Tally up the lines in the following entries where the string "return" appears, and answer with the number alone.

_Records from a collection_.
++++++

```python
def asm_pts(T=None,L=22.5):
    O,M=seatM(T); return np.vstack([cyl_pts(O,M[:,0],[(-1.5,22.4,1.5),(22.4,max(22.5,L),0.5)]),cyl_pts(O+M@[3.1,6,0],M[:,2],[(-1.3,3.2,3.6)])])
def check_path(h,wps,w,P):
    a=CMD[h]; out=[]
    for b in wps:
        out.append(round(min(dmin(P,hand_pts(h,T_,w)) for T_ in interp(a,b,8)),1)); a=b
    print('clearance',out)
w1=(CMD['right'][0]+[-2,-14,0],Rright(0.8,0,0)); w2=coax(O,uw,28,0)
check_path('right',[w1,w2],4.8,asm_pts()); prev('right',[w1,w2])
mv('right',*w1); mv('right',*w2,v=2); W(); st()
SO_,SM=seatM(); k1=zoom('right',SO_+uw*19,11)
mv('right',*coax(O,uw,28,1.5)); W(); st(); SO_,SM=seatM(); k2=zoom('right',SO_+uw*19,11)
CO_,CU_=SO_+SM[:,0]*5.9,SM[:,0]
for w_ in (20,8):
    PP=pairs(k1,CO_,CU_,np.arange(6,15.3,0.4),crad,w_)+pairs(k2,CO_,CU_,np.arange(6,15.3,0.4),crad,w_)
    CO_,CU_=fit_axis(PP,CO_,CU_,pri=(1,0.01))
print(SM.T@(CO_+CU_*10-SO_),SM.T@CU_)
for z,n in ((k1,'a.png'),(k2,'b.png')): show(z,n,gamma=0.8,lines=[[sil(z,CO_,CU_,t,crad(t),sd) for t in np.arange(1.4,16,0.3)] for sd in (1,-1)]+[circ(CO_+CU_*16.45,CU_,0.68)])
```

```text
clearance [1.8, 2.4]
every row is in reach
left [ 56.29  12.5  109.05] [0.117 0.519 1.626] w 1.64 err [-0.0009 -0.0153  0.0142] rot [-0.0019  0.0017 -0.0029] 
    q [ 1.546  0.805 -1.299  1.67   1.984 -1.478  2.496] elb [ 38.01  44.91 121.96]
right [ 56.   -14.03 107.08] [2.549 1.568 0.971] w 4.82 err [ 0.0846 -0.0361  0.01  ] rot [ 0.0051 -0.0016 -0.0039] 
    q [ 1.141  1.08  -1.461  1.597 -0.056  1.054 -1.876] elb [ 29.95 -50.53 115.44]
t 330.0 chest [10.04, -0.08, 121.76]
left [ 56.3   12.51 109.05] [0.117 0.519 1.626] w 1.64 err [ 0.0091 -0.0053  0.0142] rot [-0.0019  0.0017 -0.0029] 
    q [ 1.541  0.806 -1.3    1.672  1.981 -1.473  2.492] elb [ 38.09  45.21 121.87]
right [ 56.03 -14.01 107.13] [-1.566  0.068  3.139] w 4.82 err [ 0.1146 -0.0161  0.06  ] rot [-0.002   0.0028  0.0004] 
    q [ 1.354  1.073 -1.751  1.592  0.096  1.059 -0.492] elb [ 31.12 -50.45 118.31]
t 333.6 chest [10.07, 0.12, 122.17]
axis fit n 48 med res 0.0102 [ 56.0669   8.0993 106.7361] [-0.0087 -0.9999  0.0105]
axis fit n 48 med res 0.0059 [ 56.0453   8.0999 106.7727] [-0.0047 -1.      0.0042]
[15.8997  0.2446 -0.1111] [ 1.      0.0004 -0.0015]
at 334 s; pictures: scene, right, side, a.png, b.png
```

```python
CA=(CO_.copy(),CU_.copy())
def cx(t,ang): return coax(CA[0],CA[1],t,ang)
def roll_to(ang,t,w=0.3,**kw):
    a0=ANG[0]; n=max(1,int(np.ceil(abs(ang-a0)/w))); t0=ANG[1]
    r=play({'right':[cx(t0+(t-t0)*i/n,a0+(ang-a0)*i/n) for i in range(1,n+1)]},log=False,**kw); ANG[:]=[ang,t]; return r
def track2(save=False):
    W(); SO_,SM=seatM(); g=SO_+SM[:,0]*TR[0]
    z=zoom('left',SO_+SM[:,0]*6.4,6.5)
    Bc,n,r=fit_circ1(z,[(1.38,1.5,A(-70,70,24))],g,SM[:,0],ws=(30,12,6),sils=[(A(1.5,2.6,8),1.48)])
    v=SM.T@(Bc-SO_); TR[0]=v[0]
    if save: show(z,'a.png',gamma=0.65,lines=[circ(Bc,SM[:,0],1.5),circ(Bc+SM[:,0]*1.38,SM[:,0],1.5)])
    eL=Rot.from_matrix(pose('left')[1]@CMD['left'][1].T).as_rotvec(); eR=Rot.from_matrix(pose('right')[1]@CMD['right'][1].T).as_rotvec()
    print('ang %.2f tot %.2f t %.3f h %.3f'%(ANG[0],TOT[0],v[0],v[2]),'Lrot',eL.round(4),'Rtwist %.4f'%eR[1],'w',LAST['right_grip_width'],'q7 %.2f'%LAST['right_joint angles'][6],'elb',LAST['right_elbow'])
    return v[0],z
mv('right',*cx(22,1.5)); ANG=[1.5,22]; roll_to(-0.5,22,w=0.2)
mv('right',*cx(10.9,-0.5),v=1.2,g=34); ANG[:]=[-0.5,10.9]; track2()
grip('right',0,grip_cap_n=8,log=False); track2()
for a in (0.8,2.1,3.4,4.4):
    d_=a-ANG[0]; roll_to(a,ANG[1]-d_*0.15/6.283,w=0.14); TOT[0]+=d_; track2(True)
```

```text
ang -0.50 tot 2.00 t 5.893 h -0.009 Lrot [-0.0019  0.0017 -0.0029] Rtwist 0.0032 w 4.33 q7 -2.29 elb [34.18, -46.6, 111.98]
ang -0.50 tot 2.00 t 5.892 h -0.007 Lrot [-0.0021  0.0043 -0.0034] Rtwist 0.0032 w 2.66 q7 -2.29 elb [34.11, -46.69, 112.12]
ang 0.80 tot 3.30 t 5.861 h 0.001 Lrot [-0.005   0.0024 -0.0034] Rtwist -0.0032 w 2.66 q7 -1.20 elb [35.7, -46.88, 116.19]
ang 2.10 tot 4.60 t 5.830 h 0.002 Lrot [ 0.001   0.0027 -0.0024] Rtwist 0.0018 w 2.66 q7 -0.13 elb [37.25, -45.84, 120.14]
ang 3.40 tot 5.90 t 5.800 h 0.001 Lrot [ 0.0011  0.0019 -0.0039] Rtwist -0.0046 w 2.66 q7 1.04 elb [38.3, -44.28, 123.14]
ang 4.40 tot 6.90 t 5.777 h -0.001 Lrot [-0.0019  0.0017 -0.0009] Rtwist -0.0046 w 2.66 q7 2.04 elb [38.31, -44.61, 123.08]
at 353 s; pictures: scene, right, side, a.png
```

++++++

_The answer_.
4